Art Exhibit- Long Shadow: Painted Remembrances of Vietnam

Vietnam war veteran and artist David Giffey’s series of paintings – Long Shadow: Painted Remembrances of Vietnam – will be exhibited August 15 – September 30, 2016, at Gallery 211, located at 211 North Carroll Street, in the downtown Madison College (MATC) campus building.  The exhibition will open to the public during regular gallery hours which are Mon-Thurs: 11am-5pm, Friday: 10am-2pm. An artist’s talk will be scheduled in September at a date to be announced.

Artist and journalist David Giffey, a Wisconsin native and active member of Veterans for Peace Chapter 25, was drafted and worked as a combat journalist in the 1st Infantry Division in the American War in Viet Nam during 1965 and 1966. Giffey’s murals are permanently installed in schools, community centers, public buildings, and Greek Orthodox Churches in the Upper Midwest and in Greece. He has completed hundreds of easel paintings by commission, and designed the earthen effigy mound “Dove of Peace” which was built at the Highground Veterans Memorial Park, Neillsville, Wisconsin.

Giffey’s series of large paintings – Long Shadows – has been exhibited widely including at the Wisconsin Veterans Museum. The Long Shadows paintings are based on photos taken during the war in Vietnam. The Long Shadows series includes six canvases painted from 1991 through 2013. His murals and other paintings are permanently installed in many public buildings including churches, schools, and community centers.

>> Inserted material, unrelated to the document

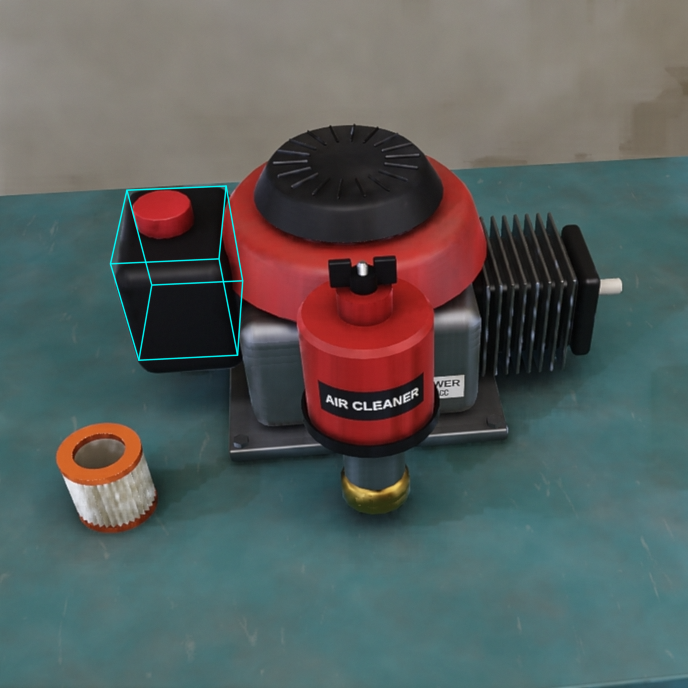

Giffey’s written publications include “Long Shadows: Veterans’ Paths to Peace” (Atwood Publishing), “Struggle for Justice: The Migrant Farm Worker Labor Movement in Wisconsin,” and “The People’s Stories of South Madison.” He is an award-winning journalist and editor.  Click here to view the exhibit flier.

Artist’s Statement

When another generation of young Americans was sent to invade a distant nation at the start of the Gulf War in 1991, I was filled with anger and sadness and began working on the Long Shadow paintings. Photographs I took during the war as a combat journalist with the Army 1 st Infantry Division in Viet Nam inspired images for the canvases.

I made sketches and rough compositional layouts. The large format is comfortable for me since I’ve worked as a muralist for many years. The loosely hanging canvases remind me of the flimsy insecure tents we sometimes used.

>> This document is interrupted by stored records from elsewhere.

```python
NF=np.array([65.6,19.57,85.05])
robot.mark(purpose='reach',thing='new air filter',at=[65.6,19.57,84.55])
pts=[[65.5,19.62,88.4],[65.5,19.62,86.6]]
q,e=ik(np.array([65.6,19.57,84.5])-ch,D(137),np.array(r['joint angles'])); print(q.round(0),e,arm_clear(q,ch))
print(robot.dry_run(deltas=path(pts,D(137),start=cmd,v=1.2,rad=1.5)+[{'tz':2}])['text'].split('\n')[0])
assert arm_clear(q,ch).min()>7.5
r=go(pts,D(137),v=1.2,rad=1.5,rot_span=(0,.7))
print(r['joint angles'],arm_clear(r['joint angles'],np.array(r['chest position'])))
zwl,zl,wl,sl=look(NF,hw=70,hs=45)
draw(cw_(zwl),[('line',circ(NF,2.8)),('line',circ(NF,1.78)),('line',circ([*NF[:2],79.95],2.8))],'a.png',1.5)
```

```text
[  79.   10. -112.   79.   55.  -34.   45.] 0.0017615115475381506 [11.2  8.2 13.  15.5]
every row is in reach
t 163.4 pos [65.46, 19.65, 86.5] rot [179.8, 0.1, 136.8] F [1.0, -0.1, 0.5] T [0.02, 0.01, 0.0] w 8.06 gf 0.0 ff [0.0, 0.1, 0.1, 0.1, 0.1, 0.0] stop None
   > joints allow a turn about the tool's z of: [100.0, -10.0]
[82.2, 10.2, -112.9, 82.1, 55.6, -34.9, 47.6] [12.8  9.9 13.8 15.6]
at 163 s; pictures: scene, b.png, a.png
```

I was determined to experiment artistically with my dismal, frightening, and emotional memories of war. But I didn’t anticipate the impressions of bloody explosions, violence, and loneliness that the work brought forth in my mind.

As a war veteran, I’m grateful that I have been able to work as an artist. Art is a peaceful outlet for the inner residue of war. Along with art, the love and support of family and friends, activism for peace and justice, a spiritual path, and writing have come together to make life precious beyond words.

By many standards my experiences in war were trivial. Yet not a single day has passed in 50 years when I am not aware of some aspect, a detail, of the war in Viet Nam. War casts a shadow of trauma. Veterans return home with that shadow permanently attached to their psyches, and pass it along to their families, friends, and communities. The antidote to the contagion of war is peace. But the peaceful cure is repeatedly preempted when young people are sent to another war, which will end only with the death of its final survivor.